At first sight, this might seem to be a very oblique way of doing physics. It takes the stance that the way to understand the real world is to ignore it, and focus instead on all the possible alternative unreal worlds. Then we find some principle (in this case, minimum energy) to rule out nearly all of the unreal worlds, and see what's left. Wouldn't it be easier to start with the real world, and focus solely on that? No, it wouldn't. As we've just seen, the real world alone is too limited to offer a convincing explanation. What you get from the real world alone is 'the world is like it is, and there's nothing more to be said'. However, if you take the imaginative leap of considering unreal worlds, too, you can compare the real world with all of those unreal worlds, and maybe find a principle that picks out the real one from all the others. Then you have answered the question 'Why is the world the way it is, rather than something else?'

An excellent way to approach 'why' questions is to consider alternatives and rule them out. 'Why did you park the car round the corner down a side-street?' 'Because if I'd parked outside the front door on the double yellow lines, a traffic warden would have given me a parking ticket.' This particular 'why' question is a story, a piece of fiction: a hypothetical discussion of the likely consequences of an action that never occurred. Humans invented their own brand of narrativium as an aid to the exploration of I-space, the space of 'insteads'. Narrative provides I-space with a geography: if I did this instead of that, then what would happen would be ...

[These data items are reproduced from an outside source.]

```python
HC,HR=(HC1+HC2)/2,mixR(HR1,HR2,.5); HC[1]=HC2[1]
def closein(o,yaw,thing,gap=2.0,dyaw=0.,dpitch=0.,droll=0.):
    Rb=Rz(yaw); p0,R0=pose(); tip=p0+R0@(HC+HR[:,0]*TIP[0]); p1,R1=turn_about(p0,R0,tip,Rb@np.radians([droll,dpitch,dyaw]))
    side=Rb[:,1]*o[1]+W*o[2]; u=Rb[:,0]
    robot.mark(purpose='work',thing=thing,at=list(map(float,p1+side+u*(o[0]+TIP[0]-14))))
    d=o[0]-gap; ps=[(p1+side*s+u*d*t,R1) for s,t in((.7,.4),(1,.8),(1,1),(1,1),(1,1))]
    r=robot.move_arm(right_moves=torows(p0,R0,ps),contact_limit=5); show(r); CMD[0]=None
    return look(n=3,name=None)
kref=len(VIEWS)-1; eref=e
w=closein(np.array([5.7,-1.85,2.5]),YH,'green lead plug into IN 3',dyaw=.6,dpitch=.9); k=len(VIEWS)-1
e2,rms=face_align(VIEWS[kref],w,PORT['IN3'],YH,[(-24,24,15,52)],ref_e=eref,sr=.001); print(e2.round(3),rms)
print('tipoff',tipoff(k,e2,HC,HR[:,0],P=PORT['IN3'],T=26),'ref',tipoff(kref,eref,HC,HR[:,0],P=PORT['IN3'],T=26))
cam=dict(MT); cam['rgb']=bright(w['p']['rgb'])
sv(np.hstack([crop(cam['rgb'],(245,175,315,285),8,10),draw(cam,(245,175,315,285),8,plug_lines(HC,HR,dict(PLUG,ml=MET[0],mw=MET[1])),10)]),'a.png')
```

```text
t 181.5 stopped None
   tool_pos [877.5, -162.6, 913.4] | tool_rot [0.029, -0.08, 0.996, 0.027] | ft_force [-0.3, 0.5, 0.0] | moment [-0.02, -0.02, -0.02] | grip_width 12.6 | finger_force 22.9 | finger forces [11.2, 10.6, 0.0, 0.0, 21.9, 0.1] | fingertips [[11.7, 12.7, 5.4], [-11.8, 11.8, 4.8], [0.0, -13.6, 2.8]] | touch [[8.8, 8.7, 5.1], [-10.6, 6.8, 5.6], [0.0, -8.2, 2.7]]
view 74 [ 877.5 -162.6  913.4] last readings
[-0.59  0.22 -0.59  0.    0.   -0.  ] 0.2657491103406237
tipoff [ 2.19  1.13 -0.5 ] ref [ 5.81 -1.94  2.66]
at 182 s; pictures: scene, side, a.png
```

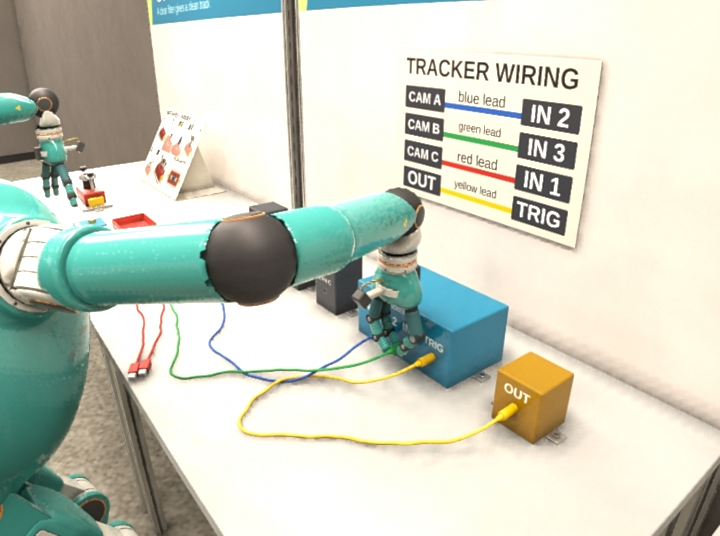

On Discworld, phase spaces are real. The fictitious alternatives to the one actual state exist, too, and you can get inside the phase space and roam over its landscape -provided you know the right spells, secret entrances and other magical paraphernalia. L-space is a case in point. On Roundworld, we can pretend that phase space exists, and we can imagine exploring its geography. This pretence has turned out to be extraordinarily insightful.